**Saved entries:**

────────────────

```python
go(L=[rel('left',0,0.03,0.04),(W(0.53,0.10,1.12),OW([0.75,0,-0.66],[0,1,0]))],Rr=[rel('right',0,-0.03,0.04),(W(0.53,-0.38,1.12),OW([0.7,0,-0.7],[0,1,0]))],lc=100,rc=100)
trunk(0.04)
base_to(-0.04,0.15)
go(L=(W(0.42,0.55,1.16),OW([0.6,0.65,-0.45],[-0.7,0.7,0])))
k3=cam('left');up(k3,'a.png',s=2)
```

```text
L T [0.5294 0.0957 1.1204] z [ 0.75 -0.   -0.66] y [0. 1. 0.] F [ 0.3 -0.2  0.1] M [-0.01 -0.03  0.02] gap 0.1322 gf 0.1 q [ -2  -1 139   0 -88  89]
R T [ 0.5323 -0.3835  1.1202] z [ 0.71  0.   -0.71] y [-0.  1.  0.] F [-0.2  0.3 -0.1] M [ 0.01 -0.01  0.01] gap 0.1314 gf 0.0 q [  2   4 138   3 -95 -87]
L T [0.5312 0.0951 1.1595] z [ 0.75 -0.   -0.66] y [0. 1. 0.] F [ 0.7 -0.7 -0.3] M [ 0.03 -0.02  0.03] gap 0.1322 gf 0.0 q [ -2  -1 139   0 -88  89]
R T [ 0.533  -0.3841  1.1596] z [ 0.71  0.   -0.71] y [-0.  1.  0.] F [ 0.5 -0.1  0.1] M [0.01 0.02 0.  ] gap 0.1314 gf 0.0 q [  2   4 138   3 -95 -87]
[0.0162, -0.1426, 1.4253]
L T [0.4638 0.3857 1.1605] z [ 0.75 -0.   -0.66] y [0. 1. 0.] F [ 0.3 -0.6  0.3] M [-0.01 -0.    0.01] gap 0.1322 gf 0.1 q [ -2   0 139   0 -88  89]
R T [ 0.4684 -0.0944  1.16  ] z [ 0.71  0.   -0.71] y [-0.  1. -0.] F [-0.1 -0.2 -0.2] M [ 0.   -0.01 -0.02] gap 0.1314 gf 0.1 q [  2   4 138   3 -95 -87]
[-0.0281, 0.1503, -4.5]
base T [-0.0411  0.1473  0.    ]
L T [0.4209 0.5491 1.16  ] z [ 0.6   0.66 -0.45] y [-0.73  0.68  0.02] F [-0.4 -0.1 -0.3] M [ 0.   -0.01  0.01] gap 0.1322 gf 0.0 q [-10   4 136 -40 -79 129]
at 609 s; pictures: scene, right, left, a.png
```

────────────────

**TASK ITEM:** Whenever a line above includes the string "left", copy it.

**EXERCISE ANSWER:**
go(L=[rel('left',0,0.03,0.04),(W(0.53,0.10,1.12),OW([0.75,0,-0.66],[0,1,0]))],Rr=[rel('right',0,-0.03,0.04),(W(0.53,-0.38,1.12),OW([0.7,0,-0.7],[0,1,0]))],lc=100,rc=100)
k3=cam('left');up(k3,'a.png',s=2)
at 609 s; pictures: scene, right, left, a.png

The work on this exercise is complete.